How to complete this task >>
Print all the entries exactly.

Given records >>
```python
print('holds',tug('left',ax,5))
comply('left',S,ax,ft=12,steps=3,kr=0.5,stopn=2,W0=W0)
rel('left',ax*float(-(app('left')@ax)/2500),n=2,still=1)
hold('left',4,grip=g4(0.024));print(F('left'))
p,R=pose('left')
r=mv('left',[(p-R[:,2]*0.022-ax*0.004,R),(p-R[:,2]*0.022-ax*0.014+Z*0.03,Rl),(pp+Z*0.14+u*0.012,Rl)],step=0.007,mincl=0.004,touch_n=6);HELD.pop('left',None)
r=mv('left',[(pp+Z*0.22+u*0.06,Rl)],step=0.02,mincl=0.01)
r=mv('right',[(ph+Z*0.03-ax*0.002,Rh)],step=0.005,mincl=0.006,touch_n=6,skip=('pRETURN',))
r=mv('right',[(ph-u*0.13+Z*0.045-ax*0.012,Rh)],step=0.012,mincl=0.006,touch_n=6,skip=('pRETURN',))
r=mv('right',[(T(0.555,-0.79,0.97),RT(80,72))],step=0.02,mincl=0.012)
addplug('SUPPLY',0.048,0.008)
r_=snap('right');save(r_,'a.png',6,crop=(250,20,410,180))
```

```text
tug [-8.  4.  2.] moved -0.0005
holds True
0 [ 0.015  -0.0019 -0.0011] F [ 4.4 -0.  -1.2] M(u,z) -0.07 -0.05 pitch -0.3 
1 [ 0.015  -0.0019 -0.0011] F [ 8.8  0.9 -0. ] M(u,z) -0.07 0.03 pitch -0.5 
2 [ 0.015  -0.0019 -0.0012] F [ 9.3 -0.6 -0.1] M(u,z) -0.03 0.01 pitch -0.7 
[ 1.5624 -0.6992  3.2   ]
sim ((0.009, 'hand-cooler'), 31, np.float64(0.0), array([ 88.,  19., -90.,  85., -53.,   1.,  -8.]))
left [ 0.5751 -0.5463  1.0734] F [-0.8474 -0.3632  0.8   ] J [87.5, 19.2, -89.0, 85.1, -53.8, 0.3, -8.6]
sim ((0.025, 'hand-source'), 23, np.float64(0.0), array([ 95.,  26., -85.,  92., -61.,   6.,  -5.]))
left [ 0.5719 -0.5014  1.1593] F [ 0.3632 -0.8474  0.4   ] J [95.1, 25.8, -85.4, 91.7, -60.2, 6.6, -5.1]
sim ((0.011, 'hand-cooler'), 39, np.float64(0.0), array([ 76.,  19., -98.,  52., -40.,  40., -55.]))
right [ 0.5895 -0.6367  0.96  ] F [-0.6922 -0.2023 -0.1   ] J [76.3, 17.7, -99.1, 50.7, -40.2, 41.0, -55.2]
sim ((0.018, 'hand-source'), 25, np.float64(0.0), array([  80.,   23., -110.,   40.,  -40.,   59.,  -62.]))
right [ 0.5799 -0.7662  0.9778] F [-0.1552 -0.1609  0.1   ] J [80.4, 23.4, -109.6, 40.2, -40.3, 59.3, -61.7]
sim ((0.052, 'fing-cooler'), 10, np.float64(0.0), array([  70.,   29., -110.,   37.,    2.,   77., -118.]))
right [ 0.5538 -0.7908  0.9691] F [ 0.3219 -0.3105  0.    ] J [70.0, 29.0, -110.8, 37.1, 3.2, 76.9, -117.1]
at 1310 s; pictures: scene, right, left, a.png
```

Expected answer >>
```python
print('holds',tug('left',ax,5))
comply('left',S,ax,ft=12,steps=3,kr=0.5,stopn=2,W0=W0)
rel('left',ax*float(-(app('left')@ax)/2500),n=2,still=1)
hold('left',4,grip=g4(0.024));print(F('left'))
p,R=pose('left')
r=mv('left',[(p-R[:,2]*0.022-ax*0.004,R),(p-R[:,2]*0.022-ax*0.014+Z*0.03,Rl),(pp+Z*0.14+u*0.012,Rl)],step=0.007,mincl=0.004,touch_n=6);HELD.pop('left',None)
r=mv('left',[(pp+Z*0.22+u*0.06,Rl)],step=0.02,mincl=0.01)
r=mv('right',[(ph+Z*0.03-ax*0.002,Rh)],step=0.005,mincl=0.006,touch_n=6,skip=('pRETURN',))
r=mv('right',[(ph-u*0.13+Z*0.045-ax*0.012,Rh)],step=0.012,mincl=0.006,touch_n=6,skip=('pRETURN',))
r=mv('right',[(T(0.555,-0.79,0.97),RT(80,72))],step=0.02,mincl=0.012)
addplug('SUPPLY',0.048,0.008)
r_=snap('right');save(r_,'a.png',6,crop=(250,20,410,180))
```

```text
tug [-8.  4.  2.] moved -0.0005
holds True
0 [ 0.015  -0.0019 -0.0011] F [ 4.4 -0.  -1.2] M(u,z) -0.07 -0.05 pitch -0.3 
1 [ 0.015  -0.0019 -0.0011] F [ 8.8  0.9 -0. ] M(u,z) -0.07 0.03 pitch -0.5 
2 [ 0.015  -0.0019 -0.0012] F [ 9.3 -0.6 -0.1] M(u,z) -0.03 0.01 pitch -0.7 
[ 1.5624 -0.6992  3.2   ]
sim ((0.009, 'hand-cooler'), 31, np.float64(0.0), array([ 88.,  19., -90.,  85., -53.,   1.,  -8.]))
left [ 0.5751 -0.5463  1.0734] F [-0.8474 -0.3632  0.8   ] J [87.5, 19.2, -89.0, 85.1, -53.8, 0.3, -8.6]
sim ((0.025, 'hand-source'), 23, np.float64(0.0), array([ 95.,  26., -85.,  92., -61.,   6.,  -5.]))
left [ 0.5719 -0.5014  1.1593] F [ 0.3632 -0.8474  0.4   ] J [95.1, 25.8, -85.4, 91.7, -60.2, 6.6, -5.1]
sim ((0.011, 'hand-cooler'), 39, np.float64(0.0), array([ 76.,  19., -98.,  52., -40.,  40., -55.]))
right [ 0.5895 -0.6367  0.96  ] F [-0.6922 -0.2023 -0.1   ] J [76.3, 17.7, -99.1, 50.7, -40.2, 41.0, -55.2]
sim ((0.018, 'hand-source'), 25, np.float64(0.0), array([  80.,   23., -110.,   40.,  -40.,   59.,  -62.]))
right [ 0.5799 -0.7662  0.9778] F [-0.1552 -0.1609  0.1   ] J [80.4, 23.4, -109.6, 40.2, -40.3, 59.3, -61.7]
sim ((0.052, 'fing-cooler'), 10, np.float64(0.0), array([  70.,   29., -110.,   37.,    2.,   77., -118.]))
right [ 0.5538 -0.7908  0.9691] F [ 0.3219 -0.3105  0.    ] J [70.0, 29.0, -110.8, 37.1, 3.2, 76.9, -117.1]
at 1310 s; pictures: scene, right, left, a.png
```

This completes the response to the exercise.